“Every weekend, Shri would set off at 7am to walk with his 15-20kg backpack. He’d come back home only at 4pm. His usual haunts included McRitchie reservoir, Coast to Coast trail from Jurong to Coney, Treetop walk, Rail Corridor, Bukit Timah hill, amongst many others.” This is the loving tribute of noted singer Sushma Soma, posted yesterday, in memory of her husband Shrinivas Sainis Dattatraya, the Indian-origin mountaineer from Singapore who went missing and then was presumed dead — body never found — somewhere in the “death zone” of Mt Everest.
The search for Shrinivas Sainis Dattatraya, who summited Mt Everest but could not make his way down on May 19, has been arguably the most high-profile incident in the 2023 spring climbing season of the Himalayas.

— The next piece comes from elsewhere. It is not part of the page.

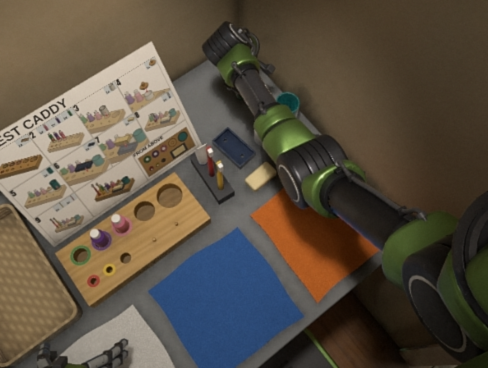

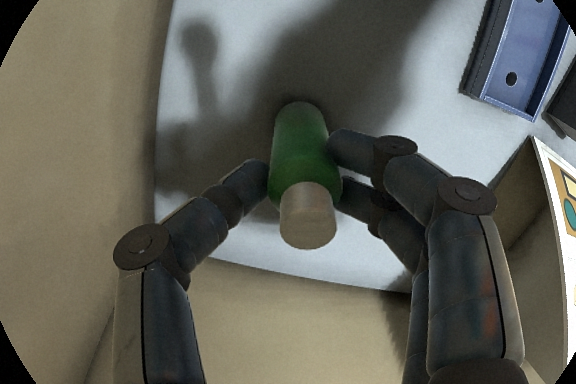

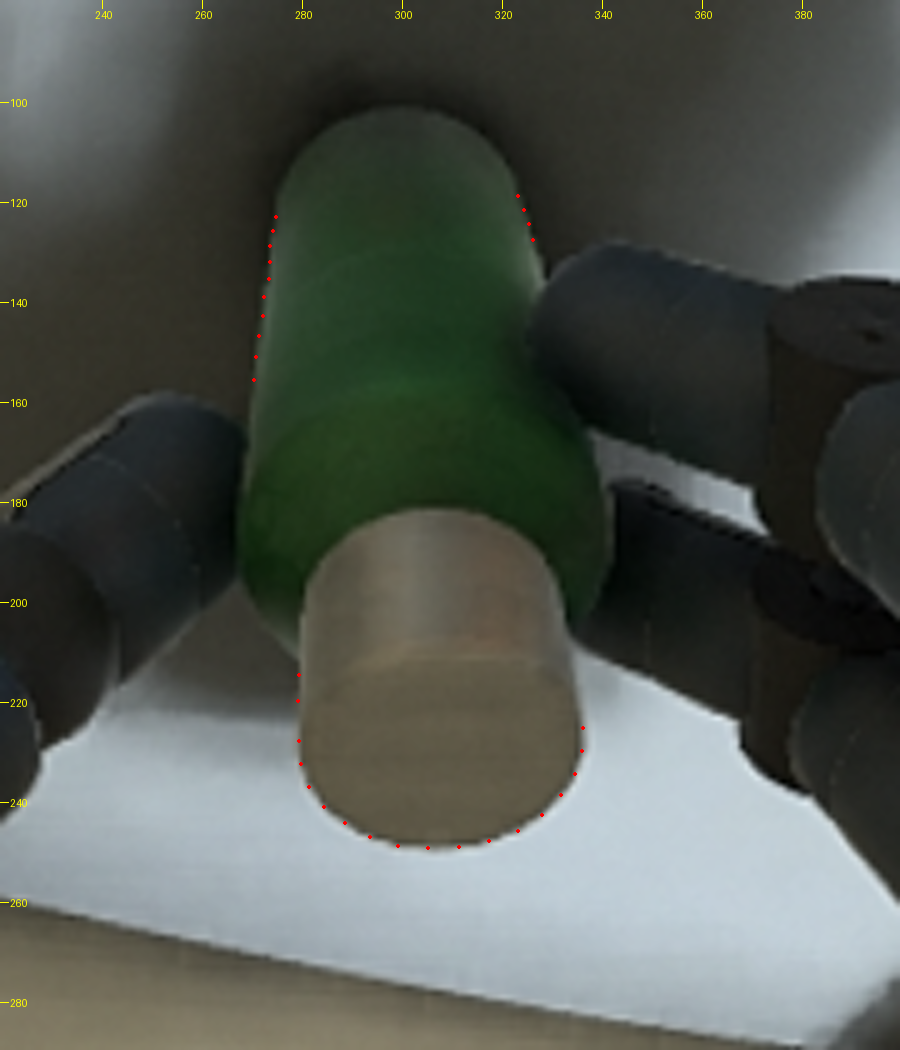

He ‘fell’ somewhere around 8,000 metres; it was never clear how he could possibly fall down the mountainside when clipped to a fixed rope. The ground search went on for days, but the family was finally forced to accept that he was gone forever. Sushma then wrote a long message of thanks on Instagram — a closure note — to everyone involved, especially the Sherpas. This was about two weeks ago.
In her post yesterday, Sushma recalled her late husband’s spirit of adventure, how Shrinivas went exploring for hours even in the tiny island nation of Singapore.
The man who climbed Mt Everest, the dream of every mountaineer, besides scaling Denali (in the United States of America), Manaslu (in Nepal), and Pik Lenin (in Tajikistan), also playfully ‘conquered’ Bukit Timah in Singapore.
Sushma wrote: “The tallest point in Singapore on Bukit Timah hill is just a tiny speck next to where he stood, but it’s pregnant with all his memories for me.”
The Singapore explorations of Shrinivas made Sushma look at Singapore in a new light: “Through him, I realised [that] Singapore was more than just a glitzy concrete jungle. He opened my eyes to her rainforests and waterways that were hidden from plain sight.”
While Shrinivas can never again accompany Sushma, she went on an exploratory Singapore trip to remember those times with him: “This week, I revisited some of the trails that have had many weekly trysts with him — Treetop walk, Rail Corridor and Bukit Timah hill — and some of our favourite people joined me.”
Her Instagram post cited an amusing conversation with her husband, an executive director at real estate firm Jones Lang LaSalle in Singapore, when she was working on a musical production, titled HOME, to be staged at the SIFAS Festival of Arts 2023, at Esplanade – Theatres on the Bay in Singapore. At that time, Shrinivas was preparing to climb Mt Everest. She wrote: “When I was working to stage HOME in Singapore in April, Shri said I was climbing the Olympus Mons while he was climbing Mount Everest. I asked him ignorantly, ‘Wait what, why wouldn’t you say I’m also climbing my own Everest??’ With his inimitable calm smirk, he told me to Google ‘Olympus Mons’. I did, only to find out that it is the highest mountain and volcano in the Solar System and is 3 times the height of Mount Everest. Ah, he had his way of celebrating (and annoying) me. Indirectly. Wholly. All [the] while educating me on a random fact.”
Yesterday’s social media tribute came about three weeks after Shrinivas summited Mt Everest and then went missing. Sushma emphasised that despite her grief over his death, she had not forgotten his mountaineering feat.
She wrote: “In all that’s happened over the last 3 weeks, I had not paused to celebrate the fact that Shri was on the peak of Mount Everest! I mean, what an incredible feat he achieved! What a CHAMPION.” She ended the post by saying: “Shri, this one’s for you. There will never be another You (sic).”